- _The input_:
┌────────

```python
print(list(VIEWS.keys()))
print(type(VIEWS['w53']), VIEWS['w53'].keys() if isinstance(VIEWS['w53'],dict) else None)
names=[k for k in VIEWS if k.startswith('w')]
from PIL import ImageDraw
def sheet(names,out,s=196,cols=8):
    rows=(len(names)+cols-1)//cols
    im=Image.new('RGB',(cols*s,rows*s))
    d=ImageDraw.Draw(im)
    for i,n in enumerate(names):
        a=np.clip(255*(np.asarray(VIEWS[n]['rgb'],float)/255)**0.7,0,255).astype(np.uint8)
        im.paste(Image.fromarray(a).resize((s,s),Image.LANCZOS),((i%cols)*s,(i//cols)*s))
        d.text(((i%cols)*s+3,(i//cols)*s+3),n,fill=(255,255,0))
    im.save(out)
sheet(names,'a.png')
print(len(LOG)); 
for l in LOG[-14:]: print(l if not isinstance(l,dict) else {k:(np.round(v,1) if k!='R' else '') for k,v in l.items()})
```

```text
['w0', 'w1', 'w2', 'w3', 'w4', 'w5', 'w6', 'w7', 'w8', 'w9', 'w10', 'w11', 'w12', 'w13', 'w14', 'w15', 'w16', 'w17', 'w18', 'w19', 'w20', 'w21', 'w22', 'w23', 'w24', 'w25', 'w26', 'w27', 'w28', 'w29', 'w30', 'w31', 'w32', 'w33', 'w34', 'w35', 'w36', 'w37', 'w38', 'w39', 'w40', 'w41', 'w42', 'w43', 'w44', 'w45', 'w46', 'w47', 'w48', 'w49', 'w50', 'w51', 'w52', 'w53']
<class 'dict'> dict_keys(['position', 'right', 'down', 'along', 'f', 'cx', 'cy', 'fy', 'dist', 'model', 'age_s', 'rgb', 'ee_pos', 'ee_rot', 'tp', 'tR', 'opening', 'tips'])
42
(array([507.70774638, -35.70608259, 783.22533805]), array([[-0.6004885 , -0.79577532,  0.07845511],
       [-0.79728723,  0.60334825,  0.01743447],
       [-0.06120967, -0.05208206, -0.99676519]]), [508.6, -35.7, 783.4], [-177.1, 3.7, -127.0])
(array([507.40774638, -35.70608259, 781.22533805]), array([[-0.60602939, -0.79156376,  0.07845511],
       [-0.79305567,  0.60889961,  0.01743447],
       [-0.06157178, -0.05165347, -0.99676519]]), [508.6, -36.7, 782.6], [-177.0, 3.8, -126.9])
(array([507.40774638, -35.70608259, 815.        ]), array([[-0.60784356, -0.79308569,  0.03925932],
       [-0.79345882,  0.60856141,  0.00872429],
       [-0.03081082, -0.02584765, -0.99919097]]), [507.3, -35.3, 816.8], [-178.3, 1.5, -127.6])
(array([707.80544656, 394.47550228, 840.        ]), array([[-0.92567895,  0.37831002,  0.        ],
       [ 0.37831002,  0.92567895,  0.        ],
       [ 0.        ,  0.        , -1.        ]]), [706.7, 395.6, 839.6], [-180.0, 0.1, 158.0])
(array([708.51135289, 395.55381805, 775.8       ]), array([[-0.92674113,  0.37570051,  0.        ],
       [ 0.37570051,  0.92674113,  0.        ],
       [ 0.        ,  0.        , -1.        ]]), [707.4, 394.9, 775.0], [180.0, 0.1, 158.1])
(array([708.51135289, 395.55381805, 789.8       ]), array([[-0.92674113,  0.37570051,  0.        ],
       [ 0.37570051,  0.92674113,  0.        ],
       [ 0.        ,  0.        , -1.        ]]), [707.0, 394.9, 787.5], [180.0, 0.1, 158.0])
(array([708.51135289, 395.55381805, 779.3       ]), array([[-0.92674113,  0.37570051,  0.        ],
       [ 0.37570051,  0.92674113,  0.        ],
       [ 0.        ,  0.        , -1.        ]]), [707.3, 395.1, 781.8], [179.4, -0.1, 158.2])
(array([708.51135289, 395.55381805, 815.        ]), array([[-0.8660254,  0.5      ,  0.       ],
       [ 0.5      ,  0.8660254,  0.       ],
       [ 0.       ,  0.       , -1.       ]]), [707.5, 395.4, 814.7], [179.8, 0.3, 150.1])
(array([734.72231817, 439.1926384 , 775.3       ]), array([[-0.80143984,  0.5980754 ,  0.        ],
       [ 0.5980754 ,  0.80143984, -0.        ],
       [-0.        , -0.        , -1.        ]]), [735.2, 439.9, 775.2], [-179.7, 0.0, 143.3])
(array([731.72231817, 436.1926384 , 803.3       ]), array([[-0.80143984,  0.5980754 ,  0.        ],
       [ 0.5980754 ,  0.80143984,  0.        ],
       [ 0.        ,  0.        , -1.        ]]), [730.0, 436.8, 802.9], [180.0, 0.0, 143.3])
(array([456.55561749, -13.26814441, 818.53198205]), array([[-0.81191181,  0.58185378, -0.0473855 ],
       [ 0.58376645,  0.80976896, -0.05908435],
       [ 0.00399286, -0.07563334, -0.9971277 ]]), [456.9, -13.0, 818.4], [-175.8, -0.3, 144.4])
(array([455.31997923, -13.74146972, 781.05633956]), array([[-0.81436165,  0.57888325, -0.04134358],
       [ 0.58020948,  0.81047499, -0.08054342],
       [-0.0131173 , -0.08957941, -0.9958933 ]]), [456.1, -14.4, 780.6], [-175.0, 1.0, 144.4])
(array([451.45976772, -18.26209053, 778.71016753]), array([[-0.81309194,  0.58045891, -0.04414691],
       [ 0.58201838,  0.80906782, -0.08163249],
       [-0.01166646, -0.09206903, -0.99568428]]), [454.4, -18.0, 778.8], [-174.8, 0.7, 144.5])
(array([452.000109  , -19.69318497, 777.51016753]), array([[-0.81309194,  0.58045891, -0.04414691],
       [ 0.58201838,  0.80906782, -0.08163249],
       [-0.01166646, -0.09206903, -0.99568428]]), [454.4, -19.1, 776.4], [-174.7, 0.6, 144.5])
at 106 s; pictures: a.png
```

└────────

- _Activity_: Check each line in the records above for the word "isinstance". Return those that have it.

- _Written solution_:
print(type(VIEWS['w53']), VIEWS['w53'].keys() if isinstance(VIEWS['w53'],dict) else None)
for l in LOG[-14:]: print(l if not isinstance(l,dict) else {k:(np.round(v,1) if k!='R' else '') for k,v in l.items()})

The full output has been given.